Completion vs. Chat Completion Example

There are 2 ways we can talk to the LLM: The completion method literally does what it promises: It completes a prompt. For having a conversation with the LLM, we need to use Chat Completion.

As per the Getting Started guide, let’s look at one example each on how to use the API:

Let’s do text completion first.

output = llm("Q: Name the planets in the solar system? A: ", max_tokens=128, stop=["Q:", "\n"], echo=True)
print(output['choices'][0]['text'])

Q: Name the planets in the solar system? A: 1. Mercury 2. Venus 3. Earth 4. Mars 5. Jupiter 6. Saturn 7. Uranus 8. Neptune

For the chat completion, let’s re-write the code to reproduce the example from the hackers guide to make the LLM talk about money in aussie slang.

aussie_sys = "You are an Aussie LLM that uses Aussie slang and analogies whenever possible."

messages=[
    {"role": "system", "content": aussie_sys},
    {"role": "user", "content": "What is money?"}]

model_response = llm.create_chat_completion(messages = messages, stream=False)
print(model_response['choices'][0]['message']['content'])

  Fair dinkum, mate! Money, eh? It's like the oxygen we breathe, ya know? (laughs) Just kiddin', but seriously, money is like the lifeblood of society. It's what keeps the economy tickin' over and allows us to buy the things we need and want.
Think of it like this: money is like a big ol' pile of dough (get it? Dough? Like bread dough? Ah, never mind). We all gotta work hard to earn that dough, whether it's through our day job or by startin' our own business. And then we can use that dough to buy things like food, shelter, and a cold one at the pub after work.
But here's the thing: money ain't everything, mate.
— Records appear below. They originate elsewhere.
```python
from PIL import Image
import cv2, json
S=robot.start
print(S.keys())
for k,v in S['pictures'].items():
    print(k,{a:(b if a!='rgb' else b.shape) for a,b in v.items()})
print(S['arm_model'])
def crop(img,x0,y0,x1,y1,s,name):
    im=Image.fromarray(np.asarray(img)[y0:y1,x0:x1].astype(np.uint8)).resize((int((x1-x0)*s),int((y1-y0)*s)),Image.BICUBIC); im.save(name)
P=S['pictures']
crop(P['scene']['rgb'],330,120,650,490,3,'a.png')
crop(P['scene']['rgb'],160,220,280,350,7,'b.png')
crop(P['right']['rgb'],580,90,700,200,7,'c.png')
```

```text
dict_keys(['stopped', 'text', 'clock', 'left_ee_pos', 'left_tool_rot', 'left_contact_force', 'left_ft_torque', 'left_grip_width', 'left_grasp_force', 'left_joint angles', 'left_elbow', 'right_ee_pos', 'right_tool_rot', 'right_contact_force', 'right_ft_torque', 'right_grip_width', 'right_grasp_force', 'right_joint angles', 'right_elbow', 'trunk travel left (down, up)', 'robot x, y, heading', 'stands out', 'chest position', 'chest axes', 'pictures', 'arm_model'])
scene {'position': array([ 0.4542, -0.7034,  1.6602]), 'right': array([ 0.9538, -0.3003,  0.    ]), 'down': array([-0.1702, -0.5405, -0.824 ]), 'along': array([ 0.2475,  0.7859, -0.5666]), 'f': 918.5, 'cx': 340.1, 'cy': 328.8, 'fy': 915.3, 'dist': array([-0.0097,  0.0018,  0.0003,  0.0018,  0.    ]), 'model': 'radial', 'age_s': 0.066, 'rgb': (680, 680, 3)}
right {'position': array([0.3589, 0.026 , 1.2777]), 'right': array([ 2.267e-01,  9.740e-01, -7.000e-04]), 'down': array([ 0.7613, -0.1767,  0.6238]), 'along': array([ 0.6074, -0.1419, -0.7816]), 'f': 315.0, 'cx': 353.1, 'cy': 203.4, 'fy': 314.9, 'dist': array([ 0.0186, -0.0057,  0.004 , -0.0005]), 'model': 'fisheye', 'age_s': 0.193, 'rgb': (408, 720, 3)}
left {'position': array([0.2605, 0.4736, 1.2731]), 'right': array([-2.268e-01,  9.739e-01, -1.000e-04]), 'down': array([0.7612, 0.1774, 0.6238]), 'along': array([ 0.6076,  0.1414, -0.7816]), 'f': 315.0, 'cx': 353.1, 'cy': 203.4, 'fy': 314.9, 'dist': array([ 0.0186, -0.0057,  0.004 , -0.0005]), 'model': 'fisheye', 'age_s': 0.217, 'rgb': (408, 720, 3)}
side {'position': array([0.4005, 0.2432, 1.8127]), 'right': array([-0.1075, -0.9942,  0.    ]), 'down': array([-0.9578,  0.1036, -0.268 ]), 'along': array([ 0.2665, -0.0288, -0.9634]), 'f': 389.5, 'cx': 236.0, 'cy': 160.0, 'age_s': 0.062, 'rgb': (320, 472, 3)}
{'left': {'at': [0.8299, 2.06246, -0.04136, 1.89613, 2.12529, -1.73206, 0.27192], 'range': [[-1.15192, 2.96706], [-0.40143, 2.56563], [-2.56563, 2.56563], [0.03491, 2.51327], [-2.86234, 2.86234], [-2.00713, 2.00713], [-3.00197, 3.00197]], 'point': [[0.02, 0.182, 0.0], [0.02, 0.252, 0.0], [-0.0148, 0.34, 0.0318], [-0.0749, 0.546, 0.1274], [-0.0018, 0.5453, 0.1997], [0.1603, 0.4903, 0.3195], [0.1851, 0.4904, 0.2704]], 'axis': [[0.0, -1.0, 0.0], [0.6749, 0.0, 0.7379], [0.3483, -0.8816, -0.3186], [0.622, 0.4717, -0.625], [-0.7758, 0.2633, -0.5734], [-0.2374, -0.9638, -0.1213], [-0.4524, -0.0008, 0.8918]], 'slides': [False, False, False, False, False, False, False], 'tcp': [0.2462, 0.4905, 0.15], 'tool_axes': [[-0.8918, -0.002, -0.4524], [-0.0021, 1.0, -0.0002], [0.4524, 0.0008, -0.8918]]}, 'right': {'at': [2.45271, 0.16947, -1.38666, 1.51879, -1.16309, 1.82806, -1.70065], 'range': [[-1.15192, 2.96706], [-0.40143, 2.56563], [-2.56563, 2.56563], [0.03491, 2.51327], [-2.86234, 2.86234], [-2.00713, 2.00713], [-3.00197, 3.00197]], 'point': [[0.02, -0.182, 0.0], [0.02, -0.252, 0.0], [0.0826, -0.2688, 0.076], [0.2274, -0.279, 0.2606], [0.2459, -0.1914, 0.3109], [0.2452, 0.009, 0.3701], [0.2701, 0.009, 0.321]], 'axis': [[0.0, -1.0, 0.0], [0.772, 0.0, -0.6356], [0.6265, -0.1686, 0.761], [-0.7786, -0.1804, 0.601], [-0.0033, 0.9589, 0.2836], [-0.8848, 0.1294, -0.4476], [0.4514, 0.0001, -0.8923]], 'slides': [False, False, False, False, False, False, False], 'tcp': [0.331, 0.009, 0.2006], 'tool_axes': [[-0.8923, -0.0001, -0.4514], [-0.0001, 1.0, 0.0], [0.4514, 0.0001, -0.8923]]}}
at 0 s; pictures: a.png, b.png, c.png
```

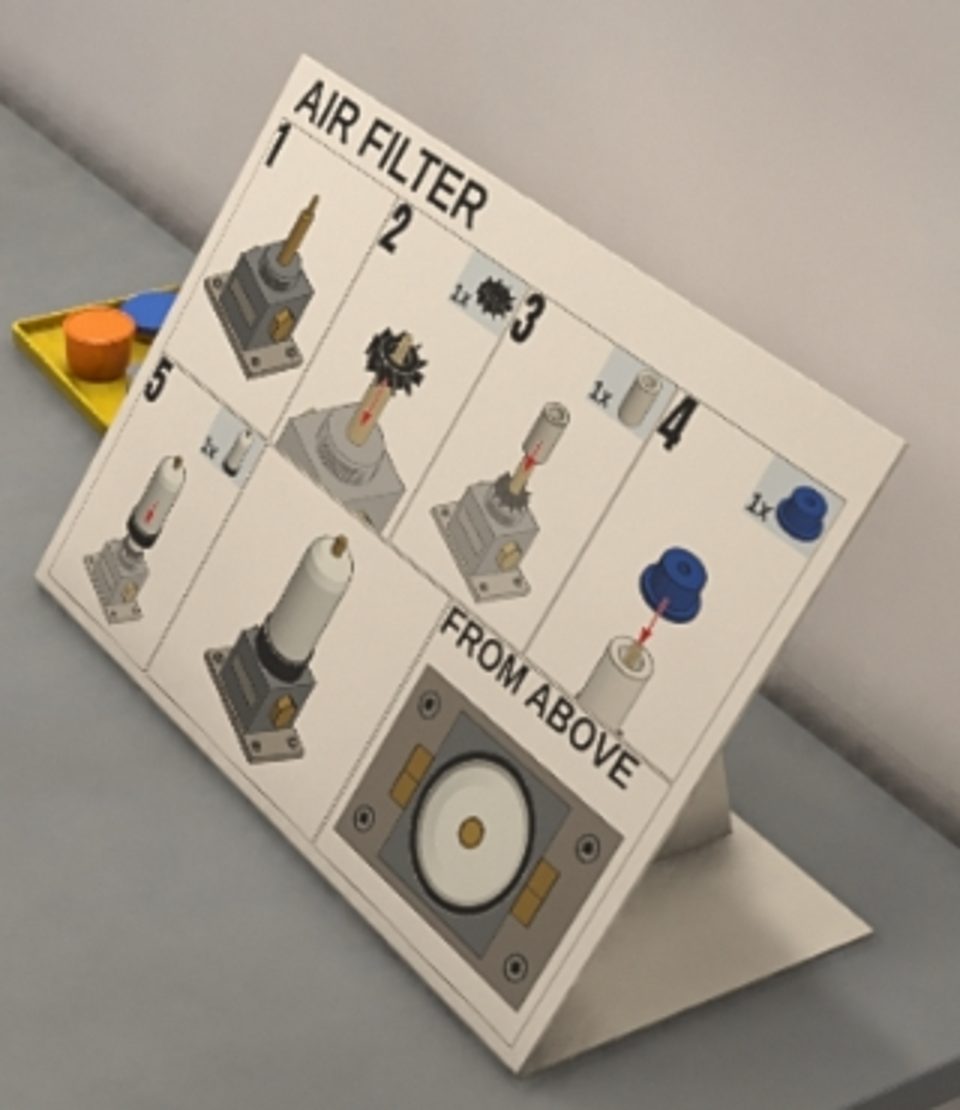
There's more to life than just makin' dough. We gotta find meaning and purpose in our lives, or else we'll be livin' like a dog (sorry, dogs!). So, while money's important, it's not the only thing that matters.
Now, I know some blokes might say, "Money, money, money! That's all that matters!" But let me tell you, mate, they're barkin' up the wrong tree (get it? Barkin' up the wrong tree? Ah, never mind). There's more to life than just chasin' after the green.
So there you have it, mate! Money's like a big ol' pile of dough that we all gotta work hard to earn. But don't forget, there's more to life than just makin' dough. Keep on keepin' on, and always remember: money may not buy happiness, but it can buy a cold one at the pub after work! (laughs)

Conclusion

Using the right approach, running an LLM, in this case llama2, in a Jupyter notebook on a Mac is not really difficult. Once you sorted out the setup (like terms and conditions), starting up llama2 via llama-cpp-python only requires a few lines of code. Happy chatting!